Text Translation in Browser by Using an extra WebView: EinkBro (11)

Why is this necessary

Surfing on the internet is not only suitable for getting new knowledge, but also good for learning a new language. By browsing websites in a different language, you can learn how expressions are used, and what are concerned for the people who use that language. However, before you’ve got to a certain familiarity of the language, you may be intimidated by so many unknown words to be looked up for.

What Chrome offered & why it does not fit my needs

Google Chrome provided a solution to somewhat solve this problem: it translates the whole page into a different language on the fly. With the original web content layout, every part of the text content are translated.
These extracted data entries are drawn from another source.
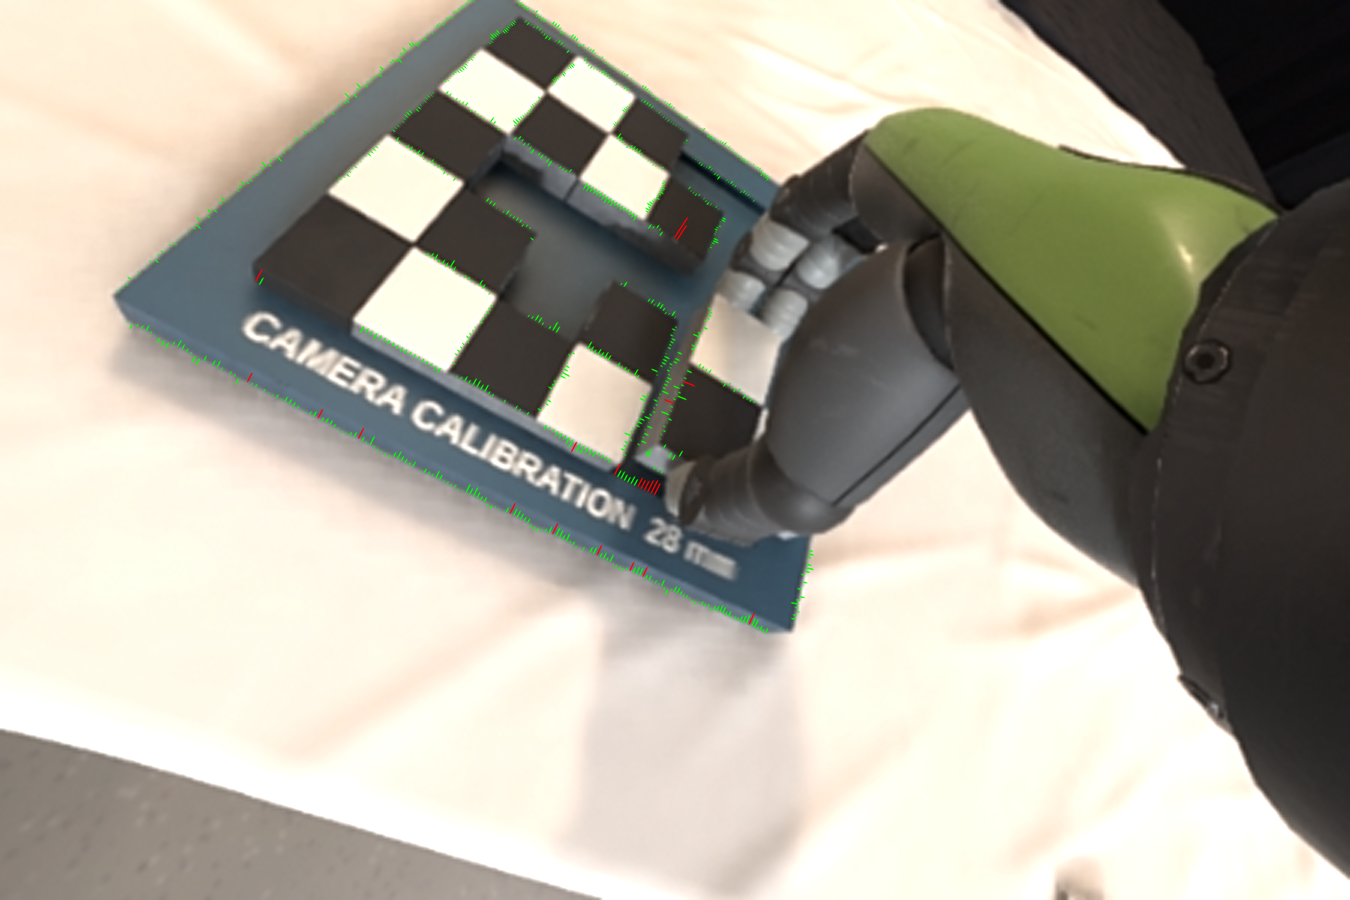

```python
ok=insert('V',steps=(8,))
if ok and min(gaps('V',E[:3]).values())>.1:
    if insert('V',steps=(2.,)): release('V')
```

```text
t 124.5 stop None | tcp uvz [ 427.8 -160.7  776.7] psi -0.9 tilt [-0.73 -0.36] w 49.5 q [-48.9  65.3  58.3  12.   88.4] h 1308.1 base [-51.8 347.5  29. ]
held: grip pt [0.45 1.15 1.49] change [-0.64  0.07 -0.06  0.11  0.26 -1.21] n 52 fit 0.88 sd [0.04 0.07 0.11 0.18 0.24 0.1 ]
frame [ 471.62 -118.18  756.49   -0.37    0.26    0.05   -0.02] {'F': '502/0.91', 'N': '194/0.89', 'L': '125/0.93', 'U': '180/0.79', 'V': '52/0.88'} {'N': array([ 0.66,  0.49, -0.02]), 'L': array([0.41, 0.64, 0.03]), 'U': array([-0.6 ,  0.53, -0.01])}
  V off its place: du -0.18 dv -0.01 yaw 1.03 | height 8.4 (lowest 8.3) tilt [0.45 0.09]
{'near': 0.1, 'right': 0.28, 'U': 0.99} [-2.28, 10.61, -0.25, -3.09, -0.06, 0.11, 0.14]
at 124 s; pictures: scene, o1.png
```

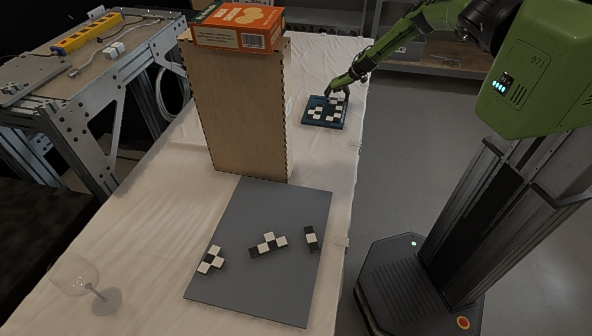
The way Chrome did is suitable for quickly understanding the web content, but not a perfect way for language learners, because the original content is gone. Not being able to compare the content side by side, it decreases the benefit of surfing web in another language.

Google Chrome’s way

Although Chrome also provides another way that user can select texts to be translated, and show a popup translation dialog, it’s too tedious to do so if the web article is very long; and user has to do it manually multiple times.

What I want to achieve is like the following diagram: displaying another UI component that contains the translation result, aside to the original web content.

EinkBro’s way

By doing so, you can easily look up for the sentences you don’t understand by reading right side of the screen.

How to achieve it

To achieve this, several things need to be done.

  1. Show a separated WebView beside the original browser.
  2. Grab text content from original web.
  3. Translate the text content and display the results in the newly created WebView.

Let’s go through these steps one by one.

Show a Separated WebView

This is the easy part. I created a LinearLayout to hold both the original browser WebView container, and the translation WebView container. Both have android:layout_weight=1. In most cases, translation WebView container is empty, and visibility is set to GONE.

Only when user triggers full text translation feature, the container is set to VISIBLE, and a WebView is created inside, so that it can take up half of the screen space.

Extract Content Text from Original Web

Thanks to previous implemented feature of EinkBro Browser, it’s possible to turn most web pages into Reader Mode: keeping only the most essential content, purging out all other minor components. In this mode, it’s a line of code the get the plain text of the content part, since in JavaScript implementation (originated from Firefox mobile browser), the article object already has a variable to keep the text content for estimating reading time.

After turning on Reader Mode, by using evaluateJavascript function, the text can be extracted from WebView.

Text Translation and Display in Separated WebView

This is the tricky part. Everyone knows that Google Translate is good for translating texts. So, for normal users, it’s very common to open up a Google Translate Web page, and copy/paste content into it to get the result; or, select a part of the text, and show the popup Translation Dialog.

However, for 3rd party apps, if anyone (other than Google itself) wants to integrate Google Translate service, he has to use Google’s APIs, and pay by the used quota. This is not what I am going to do. Since I don’t charge App users anything for using it, I don’t want to pay for their usage too.

Because Google Translate Web page is still free for users, I go another way: showing the Google Translate Web page directly in the new WebView.

Well, If I stop here, then users still have to copy/paste content by themselves to see the translation results. Luckily, Google Translate Web url provides a convenient way of passing the to-be-translated text into url directly! While opening the Google Translate page, I just need to append the text to the end of the url! The pattern is as below:

https://translate.google.com/?text=" this is a book"

Content Pagination

The url querystring solves the translation problem, but comes with a price: URL length is limited. If the web page contains too many texts, Google Translate cannot handle the url correctly.

To by pass this side effect, pagination is applied. If the text is longer than a certain threshold, it’s divided into segments, and paginated buttons are also displayed on the right bottom side of the screen. Users can know there are multiple pages to be translated; once he finished one page, he can click on next page for more translations.

DEMO

Screenshot

Video

Reference

This feature is included in release v8.10.0

Some issues are found and will be fixed in next minor release.